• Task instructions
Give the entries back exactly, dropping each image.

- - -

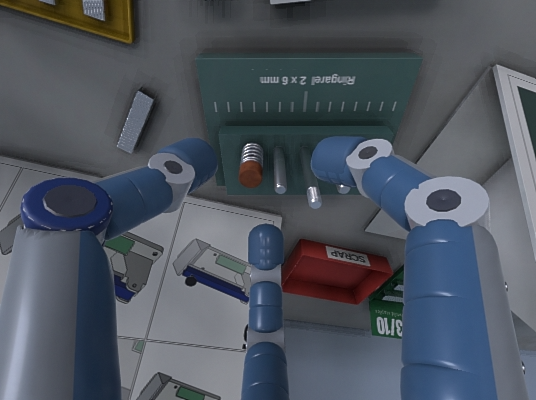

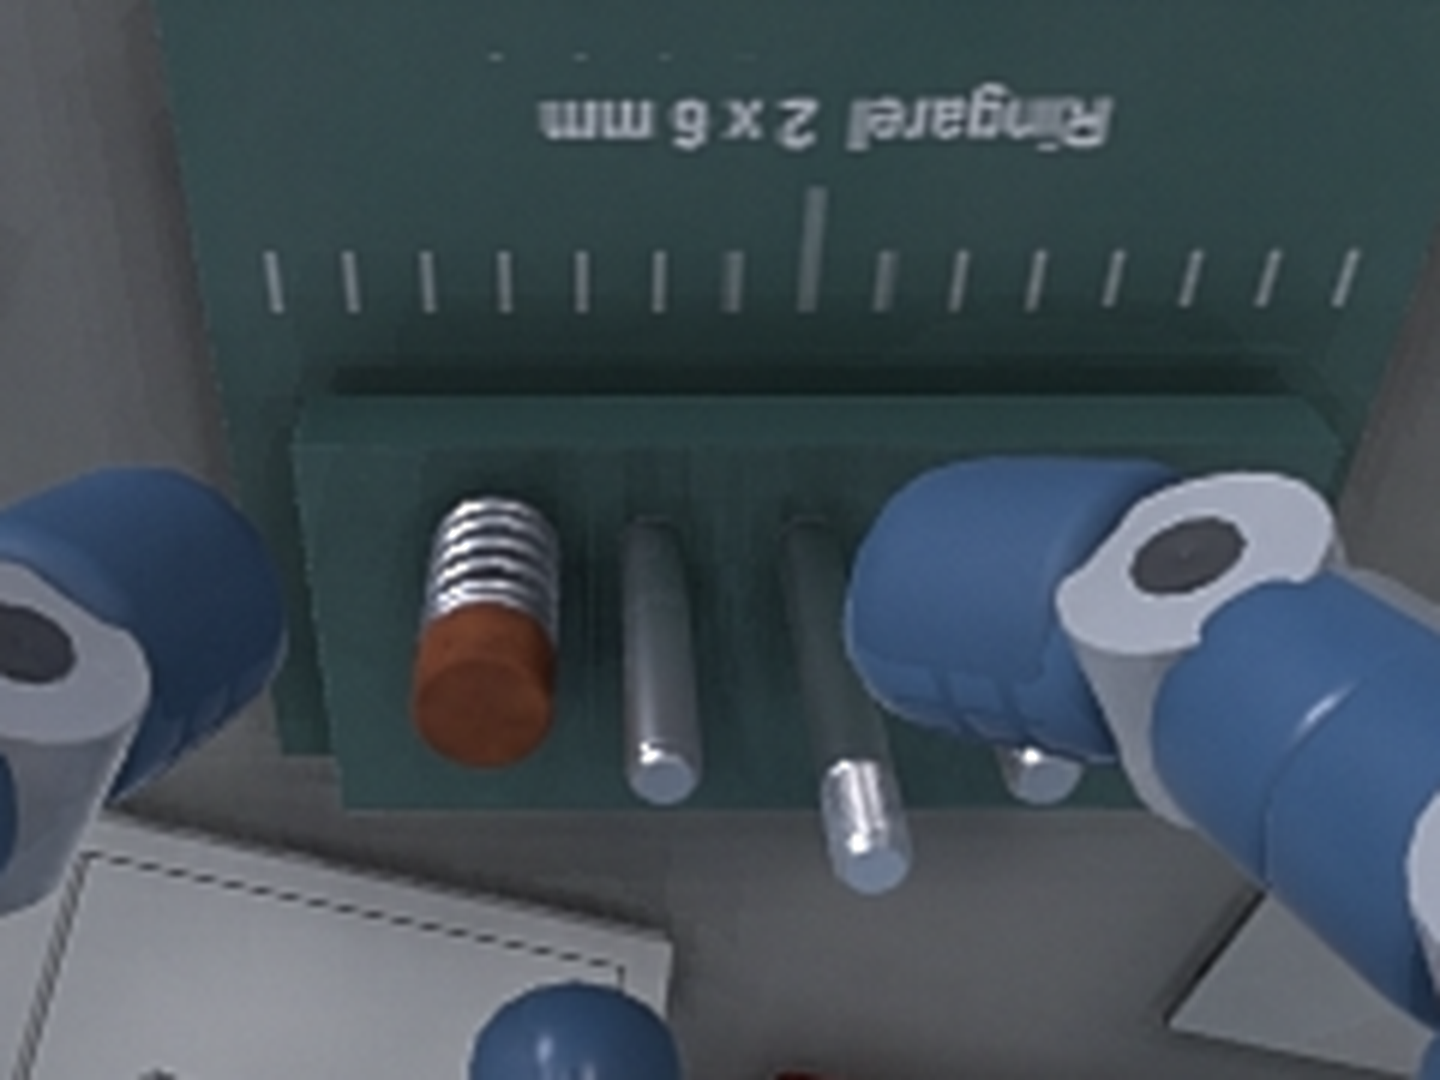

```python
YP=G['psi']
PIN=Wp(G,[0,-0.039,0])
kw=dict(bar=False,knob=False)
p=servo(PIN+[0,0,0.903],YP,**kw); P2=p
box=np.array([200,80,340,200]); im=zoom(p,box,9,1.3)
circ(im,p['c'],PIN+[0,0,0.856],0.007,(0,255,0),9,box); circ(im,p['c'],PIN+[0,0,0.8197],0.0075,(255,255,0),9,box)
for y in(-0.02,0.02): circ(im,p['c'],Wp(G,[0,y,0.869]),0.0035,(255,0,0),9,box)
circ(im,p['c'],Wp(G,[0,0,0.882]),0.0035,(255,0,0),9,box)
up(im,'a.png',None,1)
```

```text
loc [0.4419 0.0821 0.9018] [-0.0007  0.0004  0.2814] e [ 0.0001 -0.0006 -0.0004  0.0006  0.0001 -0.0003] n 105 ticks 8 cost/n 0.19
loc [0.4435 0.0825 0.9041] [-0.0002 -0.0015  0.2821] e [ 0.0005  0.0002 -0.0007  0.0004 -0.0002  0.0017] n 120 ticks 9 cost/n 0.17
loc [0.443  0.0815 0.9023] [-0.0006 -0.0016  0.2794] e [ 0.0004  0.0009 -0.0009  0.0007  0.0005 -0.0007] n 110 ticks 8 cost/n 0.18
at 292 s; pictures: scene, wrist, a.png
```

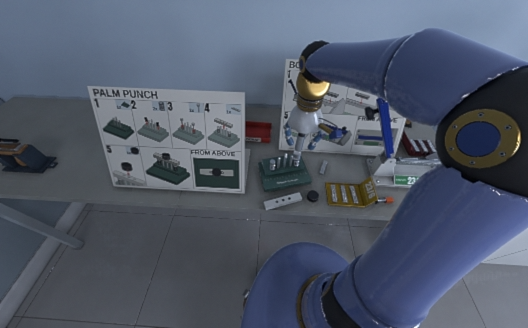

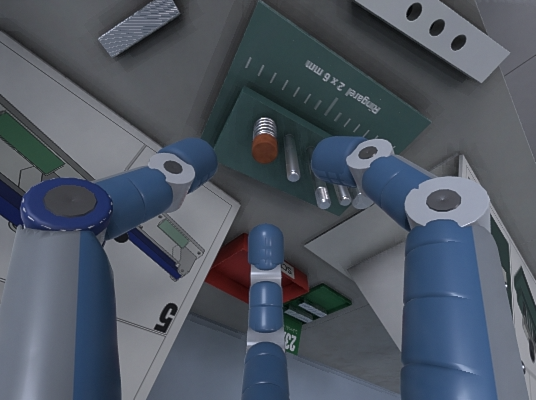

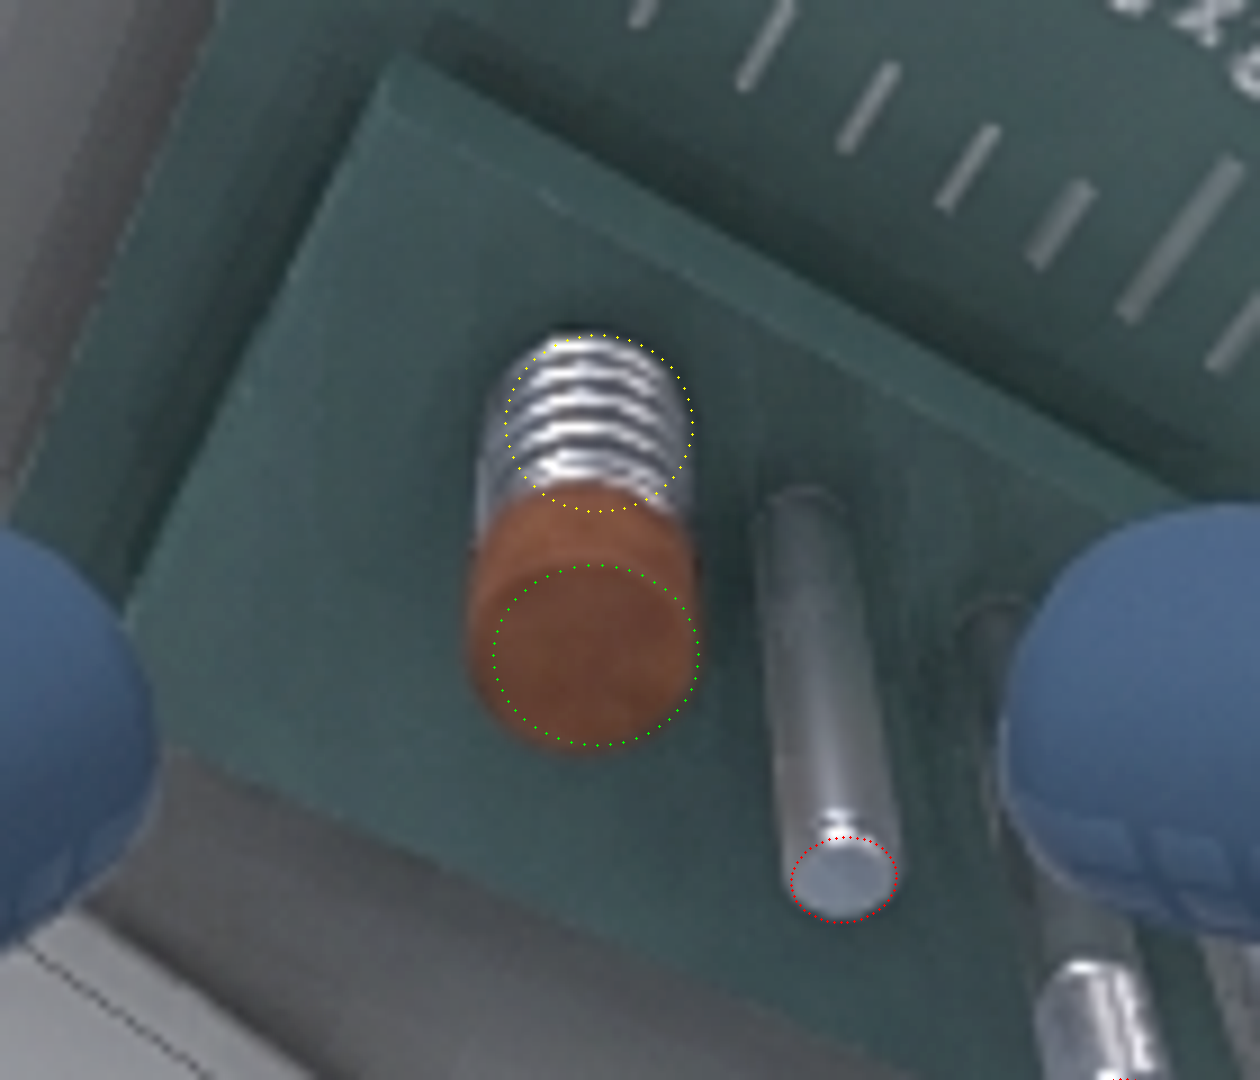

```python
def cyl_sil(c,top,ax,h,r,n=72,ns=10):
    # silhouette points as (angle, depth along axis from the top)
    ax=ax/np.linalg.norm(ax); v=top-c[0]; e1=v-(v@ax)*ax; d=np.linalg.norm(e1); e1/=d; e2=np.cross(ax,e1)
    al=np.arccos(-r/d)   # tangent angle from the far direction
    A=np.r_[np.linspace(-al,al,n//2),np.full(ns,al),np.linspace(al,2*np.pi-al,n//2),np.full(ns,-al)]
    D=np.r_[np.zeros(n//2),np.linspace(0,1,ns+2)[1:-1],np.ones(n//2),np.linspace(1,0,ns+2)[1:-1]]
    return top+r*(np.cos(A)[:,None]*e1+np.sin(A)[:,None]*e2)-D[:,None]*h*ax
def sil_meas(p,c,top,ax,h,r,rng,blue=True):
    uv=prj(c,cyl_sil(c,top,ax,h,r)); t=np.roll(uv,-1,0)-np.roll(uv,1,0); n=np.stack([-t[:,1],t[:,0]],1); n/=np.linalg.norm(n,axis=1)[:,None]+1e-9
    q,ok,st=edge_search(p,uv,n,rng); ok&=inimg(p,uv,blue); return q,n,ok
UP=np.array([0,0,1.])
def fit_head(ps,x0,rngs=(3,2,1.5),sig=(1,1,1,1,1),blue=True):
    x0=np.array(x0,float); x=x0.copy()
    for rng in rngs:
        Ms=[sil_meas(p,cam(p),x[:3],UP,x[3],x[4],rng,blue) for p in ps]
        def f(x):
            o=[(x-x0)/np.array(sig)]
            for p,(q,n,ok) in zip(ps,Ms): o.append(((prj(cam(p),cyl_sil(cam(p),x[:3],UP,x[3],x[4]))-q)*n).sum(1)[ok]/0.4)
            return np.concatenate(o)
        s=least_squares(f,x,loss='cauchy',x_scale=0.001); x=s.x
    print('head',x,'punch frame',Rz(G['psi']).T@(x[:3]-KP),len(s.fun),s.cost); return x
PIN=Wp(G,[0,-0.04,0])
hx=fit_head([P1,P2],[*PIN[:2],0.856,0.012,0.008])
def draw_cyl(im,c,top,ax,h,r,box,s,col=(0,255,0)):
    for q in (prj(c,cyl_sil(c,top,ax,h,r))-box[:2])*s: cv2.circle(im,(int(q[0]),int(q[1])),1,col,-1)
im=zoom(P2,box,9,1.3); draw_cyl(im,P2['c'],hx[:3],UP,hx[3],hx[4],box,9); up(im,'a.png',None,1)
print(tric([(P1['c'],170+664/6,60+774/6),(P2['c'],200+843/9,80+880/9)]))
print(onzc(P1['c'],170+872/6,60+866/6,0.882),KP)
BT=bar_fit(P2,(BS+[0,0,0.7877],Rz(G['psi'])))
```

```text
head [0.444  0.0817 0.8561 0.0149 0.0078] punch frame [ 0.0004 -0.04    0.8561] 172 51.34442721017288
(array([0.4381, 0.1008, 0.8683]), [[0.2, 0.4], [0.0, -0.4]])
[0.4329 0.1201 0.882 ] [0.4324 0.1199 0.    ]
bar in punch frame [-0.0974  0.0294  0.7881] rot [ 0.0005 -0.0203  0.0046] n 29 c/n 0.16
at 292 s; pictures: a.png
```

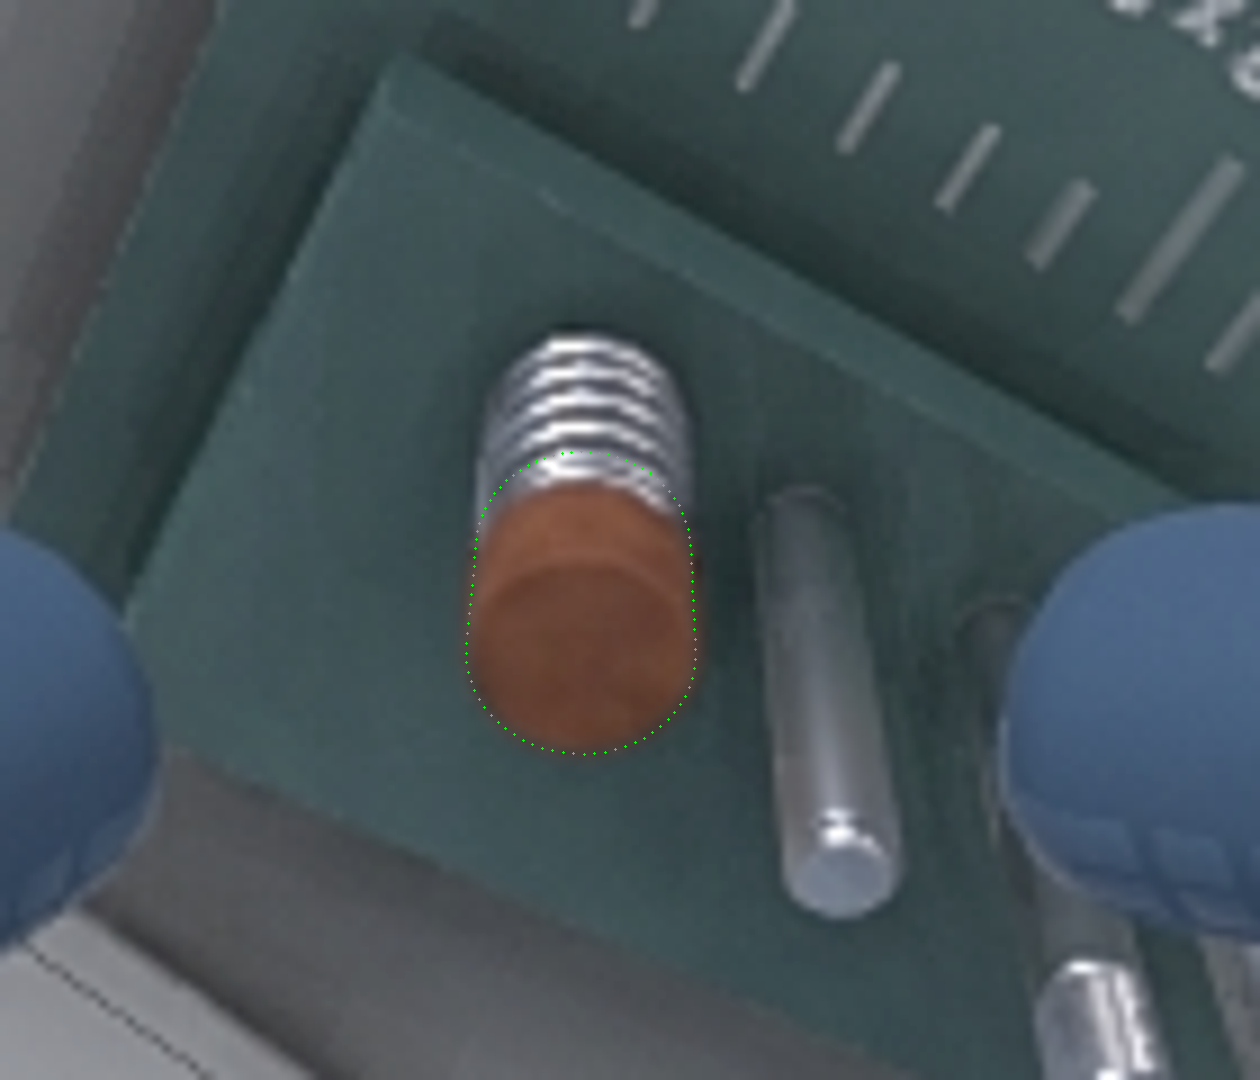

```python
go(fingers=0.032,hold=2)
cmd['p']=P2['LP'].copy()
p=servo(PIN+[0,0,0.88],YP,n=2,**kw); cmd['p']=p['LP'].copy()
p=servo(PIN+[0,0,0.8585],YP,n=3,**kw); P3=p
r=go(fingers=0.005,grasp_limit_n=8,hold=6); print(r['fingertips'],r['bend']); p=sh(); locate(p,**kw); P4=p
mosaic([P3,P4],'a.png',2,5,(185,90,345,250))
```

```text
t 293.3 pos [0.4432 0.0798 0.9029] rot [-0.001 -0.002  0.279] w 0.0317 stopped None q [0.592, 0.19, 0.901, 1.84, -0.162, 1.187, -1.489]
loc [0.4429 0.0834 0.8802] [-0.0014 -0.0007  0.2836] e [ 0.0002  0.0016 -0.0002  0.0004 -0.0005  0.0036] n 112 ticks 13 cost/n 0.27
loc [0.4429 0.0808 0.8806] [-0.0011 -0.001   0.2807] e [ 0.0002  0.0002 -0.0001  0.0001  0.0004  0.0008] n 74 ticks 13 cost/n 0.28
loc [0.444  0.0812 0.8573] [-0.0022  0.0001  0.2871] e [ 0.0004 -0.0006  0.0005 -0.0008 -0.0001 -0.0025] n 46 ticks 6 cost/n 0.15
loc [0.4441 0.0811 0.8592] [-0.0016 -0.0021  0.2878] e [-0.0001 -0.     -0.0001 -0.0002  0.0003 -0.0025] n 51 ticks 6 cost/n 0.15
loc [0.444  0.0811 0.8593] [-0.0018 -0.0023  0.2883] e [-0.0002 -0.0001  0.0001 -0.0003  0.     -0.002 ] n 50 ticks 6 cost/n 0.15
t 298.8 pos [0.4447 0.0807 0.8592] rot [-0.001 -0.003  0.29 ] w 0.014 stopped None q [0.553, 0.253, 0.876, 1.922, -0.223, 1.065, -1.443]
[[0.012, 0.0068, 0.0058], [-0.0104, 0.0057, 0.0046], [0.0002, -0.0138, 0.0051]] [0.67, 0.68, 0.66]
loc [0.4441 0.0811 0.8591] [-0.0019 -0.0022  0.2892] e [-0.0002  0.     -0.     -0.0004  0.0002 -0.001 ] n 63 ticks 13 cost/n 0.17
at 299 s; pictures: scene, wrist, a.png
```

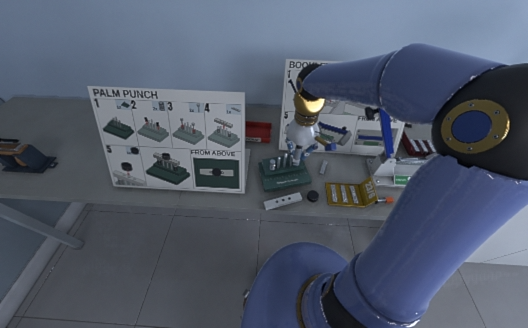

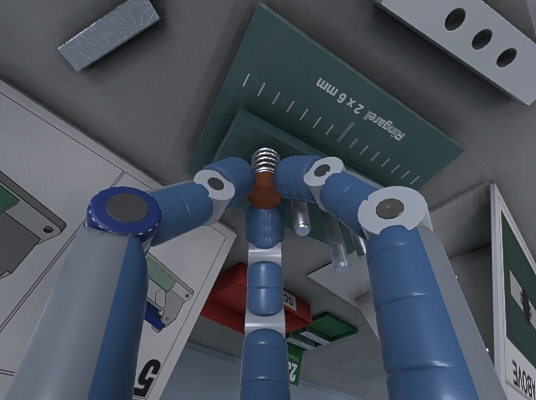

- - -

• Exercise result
```python
YP=G['psi']
PIN=Wp(G,[0,-0.039,0])
kw=dict(bar=False,knob=False)
p=servo(PIN+[0,0,0.903],YP,**kw); P2=p
box=np.array([200,80,340,200]); im=zoom(p,box,9,1.3)
circ(im,p['c'],PIN+[0,0,0.856],0.007,(0,255,0),9,box); circ(im,p['c'],PIN+[0,0,0.8197],0.0075,(255,255,0),9,box)
for y in(-0.02,0.02): circ(im,p['c'],Wp(G,[0,y,0.869]),0.0035,(255,0,0),9,box)
circ(im,p['c'],Wp(G,[0,0,0.882]),0.0035,(255,0,0),9,box)
up(im,'a.png',None,1)
```

```text
loc [0.4419 0.0821 0.9018] [-0.0007  0.0004  0.2814] e [ 0.0001 -0.0006 -0.0004  0.0006  0.0001 -0.0003] n 105 ticks 8 cost/n 0.19
loc [0.4435 0.0825 0.9041] [-0.0002 -0.0015  0.2821] e [ 0.0005  0.0002 -0.0007  0.0004 -0.0002  0.0017] n 120 ticks 9 cost/n 0.17
loc [0.443  0.0815 0.9023] [-0.0006 -0.0016  0.2794] e [ 0.0004  0.0009 -0.0009  0.0007  0.0005 -0.0007] n 110 ticks 8 cost/n 0.18
at 292 s; pictures: scene, wrist, a.png
```




```python
def cyl_sil(c,top,ax,h,r,n=72,ns=10):
    # silhouette points as (angle, depth along axis from the top)
    ax=ax/np.linalg.norm(ax); v=top-c[0]; e1=v-(v@ax)*ax; d=np.linalg.norm(e1); e1/=d; e2=np.cross(ax,e1)
    al=np.arccos(-r/d)   # tangent angle from the far direction
    A=np.r_[np.linspace(-al,al,n//2),np.full(ns,al),np.linspace(al,2*np.pi-al,n//2),np.full(ns,-al)]
    D=np.r_[np.zeros(n//2),np.linspace(0,1,ns+2)[1:-1],np.ones(n//2),np.linspace(1,0,ns+2)[1:-1]]
    return top+r*(np.cos(A)[:,None]*e1+np.sin(A)[:,None]*e2)-D[:,None]*h*ax
def sil_meas(p,c,top,ax,h,r,rng,blue=True):
    uv=prj(c,cyl_sil(c,top,ax,h,r)); t=np.roll(uv,-1,0)-np.roll(uv,1,0); n=np.stack([-t[:,1],t[:,0]],1); n/=np.linalg.norm(n,axis=1)[:,None]+1e-9
    q,ok,st=edge_search(p,uv,n,rng); ok&=inimg(p,uv,blue); return q,n,ok
UP=np.array([0,0,1.])
def fit_head(ps,x0,rngs=(3,2,1.5),sig=(1,1,1,1,1),blue=True):
    x0=np.array(x0,float); x=x0.copy()
    for rng in rngs:
        Ms=[sil_meas(p,cam(p),x[:3],UP,x[3],x[4],rng,blue) for p in ps]
        def f(x):
            o=[(x-x0)/np.array(sig)]
            for p,(q,n,ok) in zip(ps,Ms): o.append(((prj(cam(p),cyl_sil(cam(p),x[:3],UP,x[3],x[4]))-q)*n).sum(1)[ok]/0.4)
            return np.concatenate(o)
        s=least_squares(f,x,loss='cauchy',x_scale=0.001); x=s.x
    print('head',x,'punch frame',Rz(G['psi']).T@(x[:3]-KP),len(s.fun),s.cost); return x
PIN=Wp(G,[0,-0.04,0])
hx=fit_head([P1,P2],[*PIN[:2],0.856,0.012,0.008])
def draw_cyl(im,c,top,ax,h,r,box,s,col=(0,255,0)):
    for q in (prj(c,cyl_sil(c,top,ax,h,r))-box[:2])*s: cv2.circle(im,(int(q[0]),int(q[1])),1,col,-1)
im=zoom(P2,box,9,1.3); draw_cyl(im,P2['c'],hx[:3],UP,hx[3],hx[4],box,9); up(im,'a.png',None,1)
print(tric([(P1['c'],170+664/6,60+774/6),(P2['c'],200+843/9,80+880/9)]))
print(onzc(P1['c'],170+872/6,60+866/6,0.882),KP)
BT=bar_fit(P2,(BS+[0,0,0.7877],Rz(G['psi'])))
```

```text
head [0.444  0.0817 0.8561 0.0149 0.0078] punch frame [ 0.0004 -0.04    0.8561] 172 51.34442721017288
(array([0.4381, 0.1008, 0.8683]), [[0.2, 0.4], [0.0, -0.4]])
[0.4329 0.1201 0.882 ] [0.4324 0.1199 0.    ]
bar in punch frame [-0.0974  0.0294  0.7881] rot [ 0.0005 -0.0203  0.0046] n 29 c/n 0.16
at 292 s; pictures: a.png
```


```python
go(fingers=0.032,hold=2)
cmd['p']=P2['LP'].copy()
p=servo(PIN+[0,0,0.88],YP,n=2,**kw); cmd['p']=p['LP'].copy()
p=servo(PIN+[0,0,0.8585],YP,n=3,**kw); P3=p
r=go(fingers=0.005,grasp_limit_n=8,hold=6); print(r['fingertips'],r['bend']); p=sh(); locate(p,**kw); P4=p
mosaic([P3,P4],'a.png',2,5,(185,90,345,250))
```

```text
t 293.3 pos [0.4432 0.0798 0.9029] rot [-0.001 -0.002  0.279] w 0.0317 stopped None q [0.592, 0.19, 0.901, 1.84, -0.162, 1.187, -1.489]
loc [0.4429 0.0834 0.8802] [-0.0014 -0.0007  0.2836] e [ 0.0002  0.0016 -0.0002  0.0004 -0.0005  0.0036] n 112 ticks 13 cost/n 0.27
loc [0.4429 0.0808 0.8806] [-0.0011 -0.001   0.2807] e [ 0.0002  0.0002 -0.0001  0.0001  0.0004  0.0008] n 74 ticks 13 cost/n 0.28
loc [0.444  0.0812 0.8573] [-0.0022  0.0001  0.2871] e [ 0.0004 -0.0006  0.0005 -0.0008 -0.0001 -0.0025] n 46 ticks 6 cost/n 0.15
loc [0.4441 0.0811 0.8592] [-0.0016 -0.0021  0.2878] e [-0.0001 -0.     -0.0001 -0.0002  0.0003 -0.0025] n 51 ticks 6 cost/n 0.15
loc [0.444  0.0811 0.8593] [-0.0018 -0.0023  0.2883] e [-0.0002 -0.0001  0.0001 -0.0003  0.     -0.002 ] n 50 ticks 6 cost/n 0.15
t 298.8 pos [0.4447 0.0807 0.8592] rot [-0.001 -0.003  0.29 ] w 0.014 stopped None q [0.553, 0.253, 0.876, 1.922, -0.223, 1.065, -1.443]
[[0.012, 0.0068, 0.0058], [-0.0104, 0.0057, 0.0046], [0.0002, -0.0138, 0.0051]] [0.67, 0.68, 0.66]
loc [0.4441 0.0811 0.8591] [-0.0019 -0.0022  0.2892] e [-0.0002  0.     -0.     -0.0004  0.0002 -0.001 ] n 63 ticks 13 cost/n 0.17
at 299 s; pictures: scene, wrist, a.png
```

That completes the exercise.